The second film I was hoping to learn more about was an early slasher evocatively titled RIPPED TO SHREDS. Covered in an inch-tall blurb in Fangoria #15, the film project is something Glut was lined up to direct.  Hardly a memorable project for him, the back story on how he met producers Seymour and Mark Borde is more interesting.  “They were basically a releasing company but now they wanted to make their own movies,” Glut reveals.  “They were distributing a short film called FOOT FETISH, which was a stop-motion short film.  It was between two shoes and one falls in love with the other.  It was directed, written and produced by Randal Kleiser, who went on to direct GREASE (1978) and THE BLUE LAGOON (1980).  Randall was my roommate at the dormitory at USC (he also edited the aforementioned GLUT).  He was already moving onto bigger and better things at the time, so when he found out Seymour and his son Mark were looking for a director for RIPPED TO SHREDS, he had me call Mark.  So I went down there and met with them and they wanted me to direct it.”


Mark & Seymour Borde
Seymour Borde & Associates had been a film distributor for over 15 years and they were deciding to get in the film production business with their first production being SUMMER CAMP (1979) a T&A loaded comedy from director Chuck Vincent.  The script for the horror flick was written by one Paul Ross, who had previously written the late 70s supernatural-mentary JOURNEY INTO THE BEYOND (1977).  Glut couldn’t remember many details on the plot, but does recall the script’s cover featured letters dripping blood.  “I didn’t have any input on the writing,” he remembers.  “RIPPED TO SHREDS was a standard slasher movie.  I don’t remember what the plot was.  I think there was a lot of teenagers getting killed or something like that.  It ended actually with the girl being the hero, which was kind of a nice twist.”

The discussion of SHREDS is what really opened up the uncovering of other projects.  Glut’s time spent with the Bordes reveal another project they were hoping to attach him to.  The film in question was SUPERHEROES!  Described in Variety in late 1978 as “a spoof of a host of costumed comic characters,” this was another script by Paul Ross.  “It was a JUSTICE LEAGUE OF AMERICA/AVENGERS type of thing,” Glut explains of the second script. “SUPERHEROES! was a comedy and each one of them had some kind of problems.  I don’t remember it having a lot of action.  I remember it had a lot of scenes where the superheroes kind of sat around, told jokes and played off each other’s weaknesses.”
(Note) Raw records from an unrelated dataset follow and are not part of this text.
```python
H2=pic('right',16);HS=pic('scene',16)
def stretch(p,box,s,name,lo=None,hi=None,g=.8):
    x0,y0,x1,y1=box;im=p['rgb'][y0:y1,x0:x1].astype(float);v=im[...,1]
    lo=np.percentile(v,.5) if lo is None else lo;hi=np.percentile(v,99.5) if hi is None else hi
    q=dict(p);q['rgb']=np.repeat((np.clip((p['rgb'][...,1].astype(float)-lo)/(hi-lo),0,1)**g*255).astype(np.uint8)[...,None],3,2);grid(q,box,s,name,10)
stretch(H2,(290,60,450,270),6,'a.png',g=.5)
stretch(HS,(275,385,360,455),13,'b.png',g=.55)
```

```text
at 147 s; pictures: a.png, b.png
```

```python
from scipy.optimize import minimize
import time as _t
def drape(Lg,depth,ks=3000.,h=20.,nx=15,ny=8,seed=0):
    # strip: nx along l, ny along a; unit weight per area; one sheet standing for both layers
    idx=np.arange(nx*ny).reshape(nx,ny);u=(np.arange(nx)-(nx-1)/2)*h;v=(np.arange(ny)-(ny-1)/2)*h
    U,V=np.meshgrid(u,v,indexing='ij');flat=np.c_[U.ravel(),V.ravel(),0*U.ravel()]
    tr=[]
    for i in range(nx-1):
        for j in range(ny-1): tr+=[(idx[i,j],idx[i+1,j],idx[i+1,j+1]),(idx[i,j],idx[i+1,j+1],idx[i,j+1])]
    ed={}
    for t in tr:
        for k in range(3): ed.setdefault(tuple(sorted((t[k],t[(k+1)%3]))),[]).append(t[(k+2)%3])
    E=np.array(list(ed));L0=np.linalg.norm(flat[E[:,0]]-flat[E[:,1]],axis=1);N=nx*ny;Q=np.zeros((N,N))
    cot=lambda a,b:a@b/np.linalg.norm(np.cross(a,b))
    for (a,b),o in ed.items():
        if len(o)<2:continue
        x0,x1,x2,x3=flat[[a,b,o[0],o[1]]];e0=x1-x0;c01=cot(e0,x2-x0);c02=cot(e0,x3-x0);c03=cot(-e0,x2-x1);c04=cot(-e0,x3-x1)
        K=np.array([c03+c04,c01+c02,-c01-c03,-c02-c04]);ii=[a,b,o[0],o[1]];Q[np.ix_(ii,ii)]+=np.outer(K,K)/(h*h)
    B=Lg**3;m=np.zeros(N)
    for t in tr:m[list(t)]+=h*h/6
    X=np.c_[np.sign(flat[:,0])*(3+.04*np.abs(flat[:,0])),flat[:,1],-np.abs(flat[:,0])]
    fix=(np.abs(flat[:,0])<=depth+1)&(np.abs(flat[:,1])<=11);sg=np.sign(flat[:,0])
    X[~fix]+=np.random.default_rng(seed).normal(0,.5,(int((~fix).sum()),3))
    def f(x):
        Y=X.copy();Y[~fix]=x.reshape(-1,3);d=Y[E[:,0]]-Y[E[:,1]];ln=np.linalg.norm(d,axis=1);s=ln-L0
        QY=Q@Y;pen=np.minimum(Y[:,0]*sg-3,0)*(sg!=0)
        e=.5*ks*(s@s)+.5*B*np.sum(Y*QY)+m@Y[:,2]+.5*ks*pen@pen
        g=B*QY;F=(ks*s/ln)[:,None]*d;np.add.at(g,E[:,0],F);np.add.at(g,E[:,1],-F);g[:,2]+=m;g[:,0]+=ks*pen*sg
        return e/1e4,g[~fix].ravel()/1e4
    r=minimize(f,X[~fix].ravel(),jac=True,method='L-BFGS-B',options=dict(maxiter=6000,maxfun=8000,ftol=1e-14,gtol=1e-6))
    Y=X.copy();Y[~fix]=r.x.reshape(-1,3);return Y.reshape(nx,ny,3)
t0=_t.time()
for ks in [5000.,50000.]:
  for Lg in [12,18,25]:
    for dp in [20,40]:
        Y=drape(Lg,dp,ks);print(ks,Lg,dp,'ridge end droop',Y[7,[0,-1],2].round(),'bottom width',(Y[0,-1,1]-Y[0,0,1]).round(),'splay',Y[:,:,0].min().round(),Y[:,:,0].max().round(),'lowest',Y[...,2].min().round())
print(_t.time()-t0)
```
Box Office on SUPERHEROES!
(click to enlarge)


While the Bordes seemed intent on pressing forward with the FX heavy pictures, neither one came to fruition.  While the specifics may never be known as to why each one didn’t get made, Glut theorizes it was the more complex nature of the productions that kept producer Mark Borde from going forward.  “If he would have done the SUPERHEROES! movie, he would have had to do all of the special effects for the super powers.  And RIPPED TO SHREDS would have a lot of gore effects,” he explains.  “When he [later] did HOLLYWOOD HOT TUBS (1984), he called me up and said, ‘Guess what we did? We blew up a car today.’ I said, ‘A real car?’ and he said, ‘No, just a shell.  There was no engine in it.’ But he was real proud of that for the fact he went the extra nine yards to blow up a car.  That was a big deal for Mark.  If that was a big deal, maybe it was the idea that the special effects were too involved and too costly down the road.” Indeed, the Bordes did retreat from fantasy to nature’s best special effect as they produced more T&A films in the 80s such as LUNCH WAGON (1981).  “Fred Olen Ray said, ‘Breasts are the cheapest of all special effects,’” Glut sums it up.    
 

#79 - ULTRAMAN, HERO FROM THE STARS (1980/81)

This unmade project is by far one of the more fascinating from Glut’s history because it went a good ways into preproduction.  Tsuburaya Productions introduced the Ultraman character to Japanese audiences in 1966 and it proved to be an immediate sensation.  Over a decade later, sci-fi and superheroes were huge thanks to the worldwide success of STAR WARS (1977) and SUPERMAN (1978).  Tsuburaya had successfully re-launched Ultraman with THE ULTRAMAN, an animated series that debuted in 1979, and ULTRAMAN 80, a live-action series that premiered in April 1980.  The following month in May 1980, the company announced in Variety its intention to fund a $10,000,000 ULTRAMAN movie for Western audiences. The film, titled ULTRAMAN: THE JUPITER EFFECT, was to be written by Jeff Segal and to be filmed across the U.S. “including New York City, Washington, the Houston Space Center, San Francisco and the Grand Canyon” (article at bottom of the page).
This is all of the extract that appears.